Правда, длится это недолго. Брат замедляет темп и останавливается, а моим глазам предстает непроглядная тьма. Я быстро моргаю, стараясь разглядеть хоть что-нибудь и, действительно, замечаю темные силуэты деревьев, а потом, наконец, обращаю внимание на трещание цикад да шелест ветра в листве. Мы оказываемся в лесу, что раскинулся неподалеку от места нашего жительства, - прошлого места жительства, - и, окинув взглядом опушку, где мы находимся да убедившись, что вокруг ни души, я, наконец-то, могу спокойно вздохнуть. Впрочем, могу ли я вообще говорить о спокойствии в подобной ситуации? Когда первый «приступ» страха за свою собственную шкуру проходит, меня начинает одолевать куда более сложное чувство. Прежде, испуганная и с адреналином, отчаянно бьющим в крови, я не полностью осознавала ужас и неотвратимость произошедшего. Сейчас же недавние события проявляются слишком четко и ясно, и я чувствую, как мне становится мало воздуха. Словно из легких выкачали весь кислород. Глаза снова наполняются слезами, и я даже не стремлюсь их сдерживать – даю себе волю и чувствую, как соленая жидкость прокладывает себе путь до подбородка, а потом, срываясь вниз, капает на грудь. Я все еще хватаюсь за руку брата, осознавая, что без его поддержки могу лишь свалиться на землю и, возможно, даже забиться в истерике. Мы остались одни. В этом большом и полном опасностей и жестоких людей мире мы остались в гордом одиночестве. У нас больше не будет возможности прильнуть к любящей материнской груди или почувствовать себя под защитой отцовского плеча. Отныне мы сами за себя, а весь мир против нас и нашей истинной сущности.

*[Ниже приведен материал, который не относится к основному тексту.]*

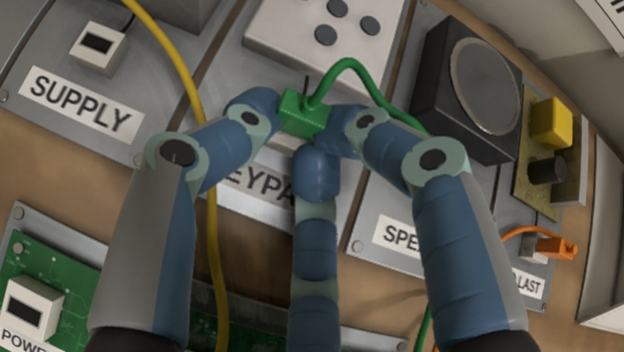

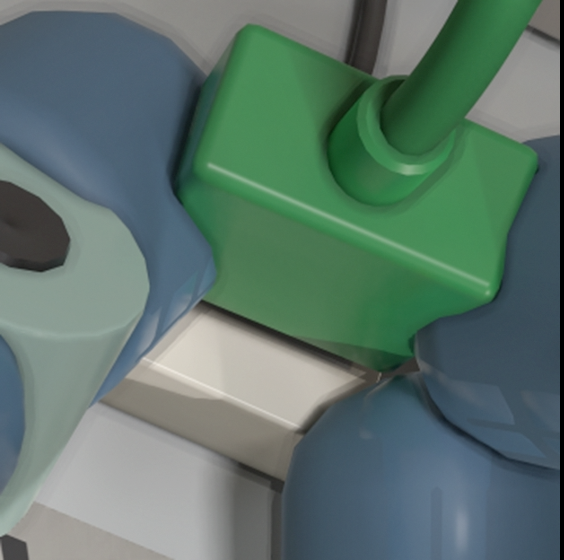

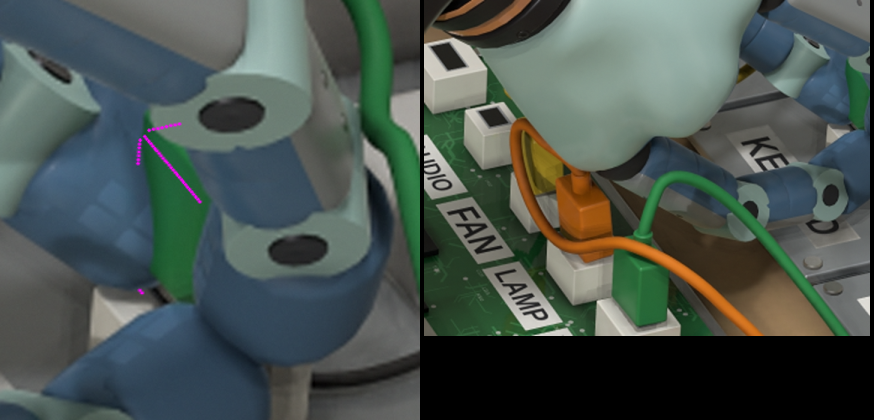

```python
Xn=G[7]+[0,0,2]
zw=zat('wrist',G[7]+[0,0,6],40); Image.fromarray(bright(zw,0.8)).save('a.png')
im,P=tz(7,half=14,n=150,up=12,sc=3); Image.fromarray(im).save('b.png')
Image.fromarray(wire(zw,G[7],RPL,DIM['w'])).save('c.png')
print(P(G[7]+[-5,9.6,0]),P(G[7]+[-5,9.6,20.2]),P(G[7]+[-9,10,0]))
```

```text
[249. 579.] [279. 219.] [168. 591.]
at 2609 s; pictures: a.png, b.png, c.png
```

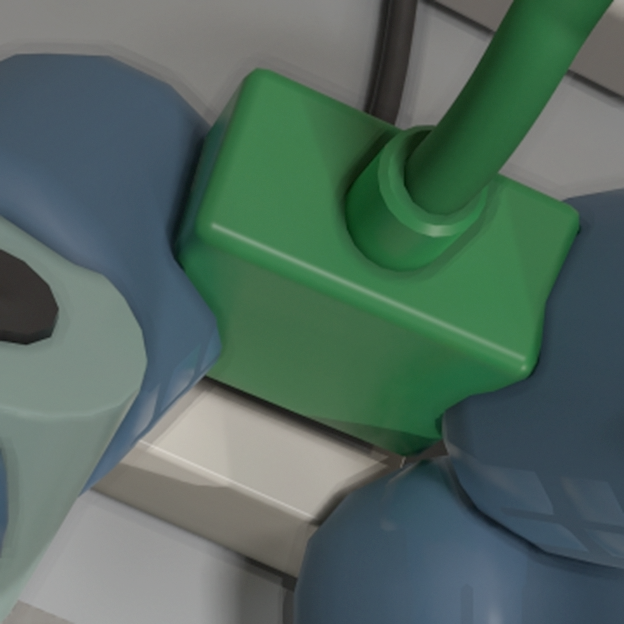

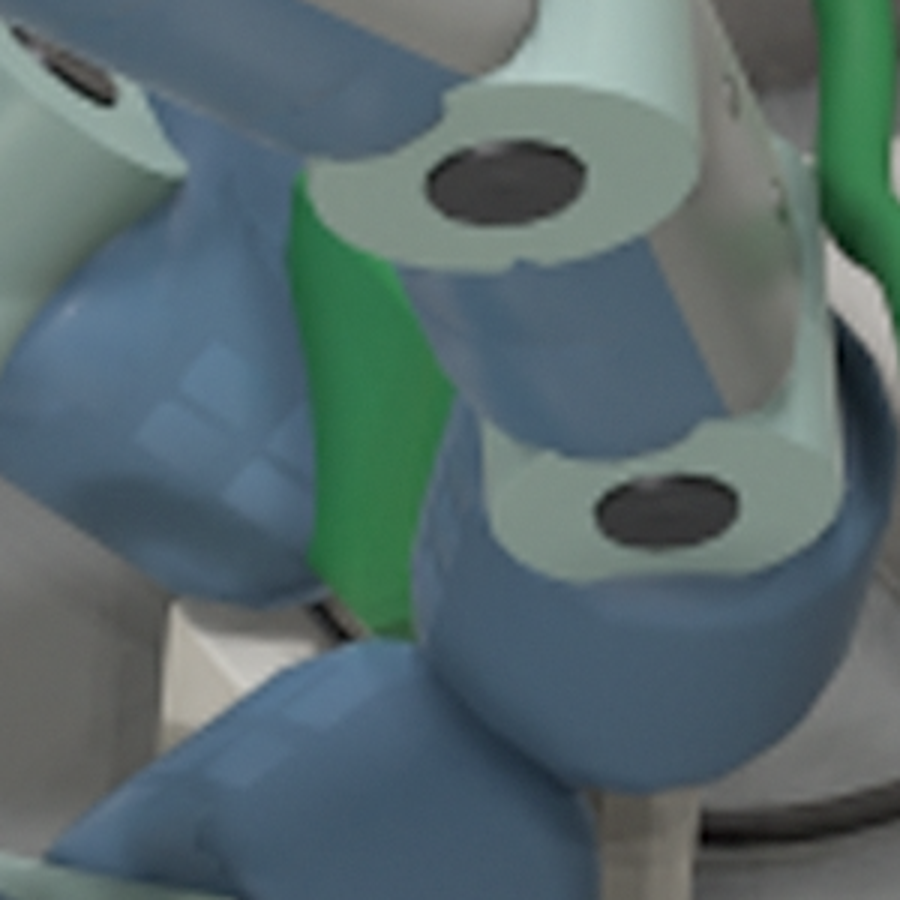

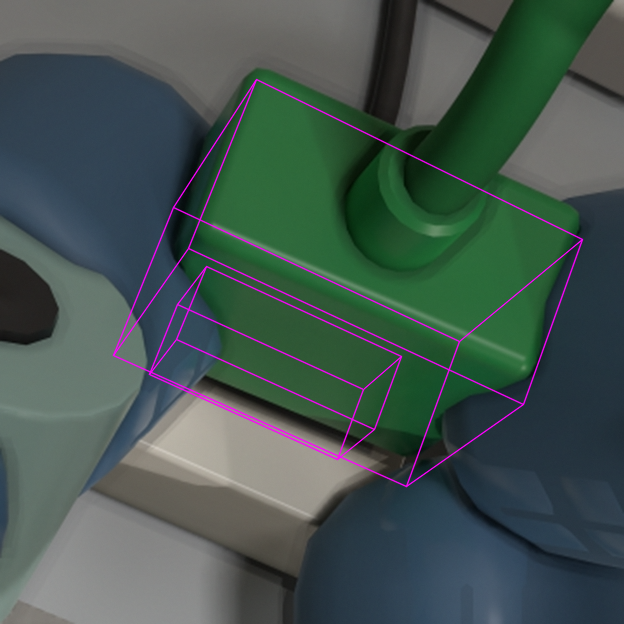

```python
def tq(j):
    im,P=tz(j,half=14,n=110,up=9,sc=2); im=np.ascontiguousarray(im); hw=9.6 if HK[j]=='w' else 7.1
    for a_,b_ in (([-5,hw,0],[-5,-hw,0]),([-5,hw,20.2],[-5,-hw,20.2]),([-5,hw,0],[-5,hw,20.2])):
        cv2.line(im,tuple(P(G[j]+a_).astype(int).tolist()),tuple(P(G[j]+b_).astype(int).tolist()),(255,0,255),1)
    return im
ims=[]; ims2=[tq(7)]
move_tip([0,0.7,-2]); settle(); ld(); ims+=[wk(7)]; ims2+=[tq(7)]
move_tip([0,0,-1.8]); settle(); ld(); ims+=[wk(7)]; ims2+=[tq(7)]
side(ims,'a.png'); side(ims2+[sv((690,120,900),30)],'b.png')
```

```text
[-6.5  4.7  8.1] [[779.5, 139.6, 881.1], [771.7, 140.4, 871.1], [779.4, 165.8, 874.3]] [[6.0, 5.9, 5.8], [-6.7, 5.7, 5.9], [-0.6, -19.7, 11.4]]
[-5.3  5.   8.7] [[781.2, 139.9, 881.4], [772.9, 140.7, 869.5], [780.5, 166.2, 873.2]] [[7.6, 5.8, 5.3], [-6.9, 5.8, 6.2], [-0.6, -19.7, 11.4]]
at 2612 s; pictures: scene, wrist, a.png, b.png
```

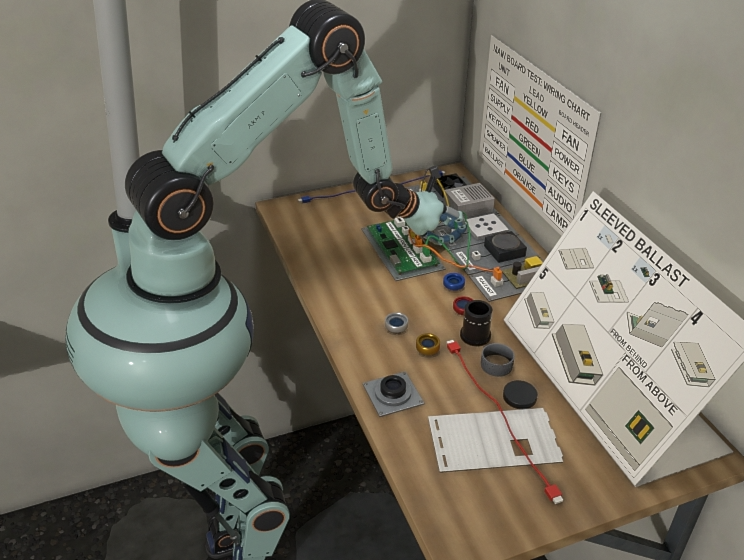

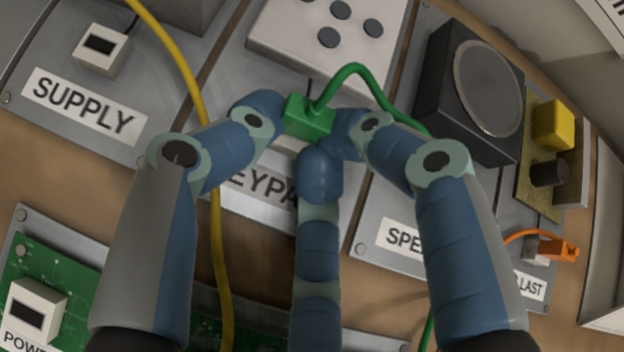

- Пьетро, - тихо зову брата хриплым то ли от горя, то ли от пережитого волнения голосом. – Что с нами будет? Что нам теперь делать? Куда идти?
Я понимаю, что у него, как и у меня, вряд ли есть ответы на эти вопросы, но не могу их не задать. В конце концов, он – мой старший брат, а я за те годы, что он всегда был подле меня моими вечными опорой и поддержкой, слишком привыкла полагаться на него. Я верю, что он сумеет принять лучшее решение и найти выход даже из самой безвыходной ситуации. А я просто последую за ним везде и буду в ответ опорой и поддержкой для него. Мы справимся, у нас все равно ведь нет иного выхода, верно?